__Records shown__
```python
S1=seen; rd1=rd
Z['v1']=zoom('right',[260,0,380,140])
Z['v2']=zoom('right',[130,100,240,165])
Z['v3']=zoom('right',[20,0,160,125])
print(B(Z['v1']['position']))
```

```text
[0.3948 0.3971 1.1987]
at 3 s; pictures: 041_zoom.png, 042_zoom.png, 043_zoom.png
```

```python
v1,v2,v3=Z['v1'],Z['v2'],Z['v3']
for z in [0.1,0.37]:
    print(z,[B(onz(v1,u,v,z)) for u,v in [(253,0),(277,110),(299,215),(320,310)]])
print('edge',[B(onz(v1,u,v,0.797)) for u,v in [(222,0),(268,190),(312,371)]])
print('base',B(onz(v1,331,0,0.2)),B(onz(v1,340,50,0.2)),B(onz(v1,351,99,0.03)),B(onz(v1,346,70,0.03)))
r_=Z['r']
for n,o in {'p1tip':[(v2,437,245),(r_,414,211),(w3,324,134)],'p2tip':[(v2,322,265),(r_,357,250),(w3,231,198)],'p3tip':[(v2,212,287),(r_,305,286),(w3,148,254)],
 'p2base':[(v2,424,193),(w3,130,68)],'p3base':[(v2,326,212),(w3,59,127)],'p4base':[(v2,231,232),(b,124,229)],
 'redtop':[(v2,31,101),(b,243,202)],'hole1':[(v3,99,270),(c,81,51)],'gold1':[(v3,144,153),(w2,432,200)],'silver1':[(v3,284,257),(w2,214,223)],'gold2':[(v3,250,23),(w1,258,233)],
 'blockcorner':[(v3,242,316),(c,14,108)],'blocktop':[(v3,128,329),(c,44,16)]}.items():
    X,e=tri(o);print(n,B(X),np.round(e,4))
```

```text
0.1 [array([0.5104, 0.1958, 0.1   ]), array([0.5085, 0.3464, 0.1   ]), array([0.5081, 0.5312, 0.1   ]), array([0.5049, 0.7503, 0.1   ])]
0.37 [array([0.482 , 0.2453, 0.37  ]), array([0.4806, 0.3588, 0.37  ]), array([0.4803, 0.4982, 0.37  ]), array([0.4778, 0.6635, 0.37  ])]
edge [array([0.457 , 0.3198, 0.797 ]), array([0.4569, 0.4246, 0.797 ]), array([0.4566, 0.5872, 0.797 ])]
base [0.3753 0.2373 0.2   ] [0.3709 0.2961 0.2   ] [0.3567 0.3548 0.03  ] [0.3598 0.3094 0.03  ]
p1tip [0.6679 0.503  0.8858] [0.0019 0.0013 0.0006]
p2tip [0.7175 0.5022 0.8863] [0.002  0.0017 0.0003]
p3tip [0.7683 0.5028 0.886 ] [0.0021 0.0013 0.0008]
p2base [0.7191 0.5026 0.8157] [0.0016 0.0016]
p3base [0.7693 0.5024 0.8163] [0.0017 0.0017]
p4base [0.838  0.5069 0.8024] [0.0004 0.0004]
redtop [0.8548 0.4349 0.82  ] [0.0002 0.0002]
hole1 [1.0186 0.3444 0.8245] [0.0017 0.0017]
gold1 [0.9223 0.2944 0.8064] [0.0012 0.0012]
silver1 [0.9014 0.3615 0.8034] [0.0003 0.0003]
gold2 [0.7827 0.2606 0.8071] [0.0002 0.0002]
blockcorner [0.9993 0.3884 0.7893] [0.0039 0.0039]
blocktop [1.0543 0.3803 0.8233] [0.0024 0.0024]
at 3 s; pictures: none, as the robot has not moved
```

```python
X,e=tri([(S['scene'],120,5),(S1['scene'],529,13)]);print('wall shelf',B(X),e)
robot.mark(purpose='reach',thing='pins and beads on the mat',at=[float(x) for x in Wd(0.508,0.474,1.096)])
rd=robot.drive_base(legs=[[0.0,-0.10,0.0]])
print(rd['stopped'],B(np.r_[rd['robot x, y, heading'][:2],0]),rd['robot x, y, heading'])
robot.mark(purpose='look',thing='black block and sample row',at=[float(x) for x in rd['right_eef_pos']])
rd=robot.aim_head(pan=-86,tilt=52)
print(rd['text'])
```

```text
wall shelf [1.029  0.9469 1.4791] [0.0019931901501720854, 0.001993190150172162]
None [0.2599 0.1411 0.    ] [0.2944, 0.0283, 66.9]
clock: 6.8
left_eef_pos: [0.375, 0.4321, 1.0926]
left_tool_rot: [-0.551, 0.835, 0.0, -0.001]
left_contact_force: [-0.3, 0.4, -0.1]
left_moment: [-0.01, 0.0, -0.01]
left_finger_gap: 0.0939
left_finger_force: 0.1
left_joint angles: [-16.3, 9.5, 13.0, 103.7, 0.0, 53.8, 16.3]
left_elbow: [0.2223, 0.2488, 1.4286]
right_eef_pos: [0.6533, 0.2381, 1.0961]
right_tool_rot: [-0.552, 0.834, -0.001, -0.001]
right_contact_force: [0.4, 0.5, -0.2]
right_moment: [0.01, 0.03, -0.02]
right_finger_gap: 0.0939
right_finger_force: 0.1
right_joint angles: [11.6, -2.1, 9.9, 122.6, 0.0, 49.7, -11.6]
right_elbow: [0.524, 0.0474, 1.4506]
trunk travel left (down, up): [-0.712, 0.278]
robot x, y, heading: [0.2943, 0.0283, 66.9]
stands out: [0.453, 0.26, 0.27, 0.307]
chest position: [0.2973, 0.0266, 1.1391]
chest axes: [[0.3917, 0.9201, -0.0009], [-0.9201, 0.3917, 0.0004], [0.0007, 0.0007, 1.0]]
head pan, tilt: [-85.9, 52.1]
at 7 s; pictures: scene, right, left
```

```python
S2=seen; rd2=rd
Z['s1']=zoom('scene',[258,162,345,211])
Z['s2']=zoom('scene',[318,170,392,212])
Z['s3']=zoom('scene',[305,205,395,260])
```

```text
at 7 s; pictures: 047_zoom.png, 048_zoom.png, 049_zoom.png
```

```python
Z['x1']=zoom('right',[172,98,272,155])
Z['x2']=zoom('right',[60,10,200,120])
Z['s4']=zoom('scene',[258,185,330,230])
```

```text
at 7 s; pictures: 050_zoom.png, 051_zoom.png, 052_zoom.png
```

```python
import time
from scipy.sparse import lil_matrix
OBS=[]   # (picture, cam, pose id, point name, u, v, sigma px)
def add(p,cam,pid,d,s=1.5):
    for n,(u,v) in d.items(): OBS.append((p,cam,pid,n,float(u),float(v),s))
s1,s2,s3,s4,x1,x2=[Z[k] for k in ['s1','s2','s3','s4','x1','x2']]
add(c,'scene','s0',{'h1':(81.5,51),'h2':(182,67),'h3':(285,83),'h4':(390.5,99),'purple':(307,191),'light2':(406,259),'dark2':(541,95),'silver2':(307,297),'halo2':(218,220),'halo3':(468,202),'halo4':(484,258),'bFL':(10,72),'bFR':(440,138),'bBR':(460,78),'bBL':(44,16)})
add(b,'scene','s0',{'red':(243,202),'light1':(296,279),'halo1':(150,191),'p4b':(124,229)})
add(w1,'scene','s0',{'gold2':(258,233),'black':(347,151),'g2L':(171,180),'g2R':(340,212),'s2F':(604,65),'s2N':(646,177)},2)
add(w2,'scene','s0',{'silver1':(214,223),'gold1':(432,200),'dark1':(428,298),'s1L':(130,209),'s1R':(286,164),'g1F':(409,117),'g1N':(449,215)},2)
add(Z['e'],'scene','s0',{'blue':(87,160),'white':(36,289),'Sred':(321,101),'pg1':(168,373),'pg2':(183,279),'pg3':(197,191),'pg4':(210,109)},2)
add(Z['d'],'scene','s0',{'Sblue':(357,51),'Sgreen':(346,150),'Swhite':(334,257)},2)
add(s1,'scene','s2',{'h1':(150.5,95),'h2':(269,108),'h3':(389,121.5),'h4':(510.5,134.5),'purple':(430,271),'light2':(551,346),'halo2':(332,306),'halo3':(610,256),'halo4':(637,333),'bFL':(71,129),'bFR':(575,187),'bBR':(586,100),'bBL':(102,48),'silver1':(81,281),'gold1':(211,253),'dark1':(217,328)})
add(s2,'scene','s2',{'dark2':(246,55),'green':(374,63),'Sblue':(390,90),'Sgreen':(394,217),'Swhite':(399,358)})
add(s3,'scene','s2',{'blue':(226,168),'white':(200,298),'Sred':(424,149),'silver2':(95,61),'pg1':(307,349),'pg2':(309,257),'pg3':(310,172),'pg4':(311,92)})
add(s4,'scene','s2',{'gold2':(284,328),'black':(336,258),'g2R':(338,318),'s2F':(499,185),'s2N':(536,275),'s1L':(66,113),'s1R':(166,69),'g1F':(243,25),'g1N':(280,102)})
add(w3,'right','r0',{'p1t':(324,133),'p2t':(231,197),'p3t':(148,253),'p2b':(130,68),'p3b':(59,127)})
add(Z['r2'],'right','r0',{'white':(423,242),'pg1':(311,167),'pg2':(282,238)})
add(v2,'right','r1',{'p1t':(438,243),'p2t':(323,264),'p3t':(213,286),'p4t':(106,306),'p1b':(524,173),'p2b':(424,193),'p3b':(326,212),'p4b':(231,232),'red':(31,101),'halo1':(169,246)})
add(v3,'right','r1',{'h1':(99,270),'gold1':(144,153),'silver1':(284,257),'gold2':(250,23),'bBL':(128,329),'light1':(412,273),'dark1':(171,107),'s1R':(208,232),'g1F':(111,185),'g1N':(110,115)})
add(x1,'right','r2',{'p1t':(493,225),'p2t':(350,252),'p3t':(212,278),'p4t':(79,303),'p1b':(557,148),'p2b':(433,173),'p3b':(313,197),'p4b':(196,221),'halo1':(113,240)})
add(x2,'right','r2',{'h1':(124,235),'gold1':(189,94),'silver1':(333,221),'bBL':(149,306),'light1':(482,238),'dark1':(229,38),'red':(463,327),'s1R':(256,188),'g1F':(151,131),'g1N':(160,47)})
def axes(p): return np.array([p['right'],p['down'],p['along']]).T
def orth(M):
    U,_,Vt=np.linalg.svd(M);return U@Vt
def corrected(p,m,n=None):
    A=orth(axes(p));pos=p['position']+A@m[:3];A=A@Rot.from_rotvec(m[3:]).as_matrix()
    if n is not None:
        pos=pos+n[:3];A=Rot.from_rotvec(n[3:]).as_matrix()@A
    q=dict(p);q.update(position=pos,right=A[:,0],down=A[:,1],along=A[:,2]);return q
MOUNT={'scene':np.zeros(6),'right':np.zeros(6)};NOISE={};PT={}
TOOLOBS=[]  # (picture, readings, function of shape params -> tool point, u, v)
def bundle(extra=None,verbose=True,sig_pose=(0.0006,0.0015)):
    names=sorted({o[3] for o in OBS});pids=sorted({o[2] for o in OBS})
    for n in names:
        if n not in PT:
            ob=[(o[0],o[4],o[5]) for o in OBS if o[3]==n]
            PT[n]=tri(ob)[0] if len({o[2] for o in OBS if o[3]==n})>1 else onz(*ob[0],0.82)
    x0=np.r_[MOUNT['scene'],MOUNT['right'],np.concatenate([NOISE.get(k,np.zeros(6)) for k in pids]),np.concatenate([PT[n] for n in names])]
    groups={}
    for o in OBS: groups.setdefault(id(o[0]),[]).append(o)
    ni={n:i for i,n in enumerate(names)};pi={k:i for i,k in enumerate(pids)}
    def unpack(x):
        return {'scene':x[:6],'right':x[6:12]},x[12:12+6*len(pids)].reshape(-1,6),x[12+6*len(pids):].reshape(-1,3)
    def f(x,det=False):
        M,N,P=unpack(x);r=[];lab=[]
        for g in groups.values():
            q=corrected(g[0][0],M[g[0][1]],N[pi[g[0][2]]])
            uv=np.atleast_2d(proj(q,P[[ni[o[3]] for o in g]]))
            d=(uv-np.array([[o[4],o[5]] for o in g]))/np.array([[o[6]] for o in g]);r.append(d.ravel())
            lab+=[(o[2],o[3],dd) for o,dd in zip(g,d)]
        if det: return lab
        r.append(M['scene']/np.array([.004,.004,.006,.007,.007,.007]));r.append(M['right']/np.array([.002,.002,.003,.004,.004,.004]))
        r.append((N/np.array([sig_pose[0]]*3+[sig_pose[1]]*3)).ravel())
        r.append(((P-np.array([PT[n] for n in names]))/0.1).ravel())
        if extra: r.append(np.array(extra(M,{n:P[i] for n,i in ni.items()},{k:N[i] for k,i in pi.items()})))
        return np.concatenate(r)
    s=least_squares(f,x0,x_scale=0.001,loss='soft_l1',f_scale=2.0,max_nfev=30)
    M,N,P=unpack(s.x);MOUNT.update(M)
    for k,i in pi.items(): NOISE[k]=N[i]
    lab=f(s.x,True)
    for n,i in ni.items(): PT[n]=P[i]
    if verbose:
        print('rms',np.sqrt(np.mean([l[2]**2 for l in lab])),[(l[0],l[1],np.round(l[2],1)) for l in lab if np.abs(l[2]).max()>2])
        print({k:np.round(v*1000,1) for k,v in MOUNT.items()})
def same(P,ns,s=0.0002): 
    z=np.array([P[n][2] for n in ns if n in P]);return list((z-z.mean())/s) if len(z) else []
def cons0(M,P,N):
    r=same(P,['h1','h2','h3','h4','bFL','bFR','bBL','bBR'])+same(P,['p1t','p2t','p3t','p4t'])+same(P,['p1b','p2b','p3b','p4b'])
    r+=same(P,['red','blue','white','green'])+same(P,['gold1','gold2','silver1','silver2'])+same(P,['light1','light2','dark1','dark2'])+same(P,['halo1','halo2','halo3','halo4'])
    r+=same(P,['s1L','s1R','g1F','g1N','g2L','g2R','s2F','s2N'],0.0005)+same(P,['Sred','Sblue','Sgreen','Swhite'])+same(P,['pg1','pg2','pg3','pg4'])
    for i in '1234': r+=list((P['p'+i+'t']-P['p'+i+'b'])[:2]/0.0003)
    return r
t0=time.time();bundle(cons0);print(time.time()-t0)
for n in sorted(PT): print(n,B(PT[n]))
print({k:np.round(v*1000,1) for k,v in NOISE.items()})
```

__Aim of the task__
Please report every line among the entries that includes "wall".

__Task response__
X,e=tri([(S['scene'],120,5),(S1['scene'],529,13)]);print('wall shelf',B(X),e)
wall shelf [1.029  0.9469 1.4791] [0.0019931901501720854, 0.001993190150172162]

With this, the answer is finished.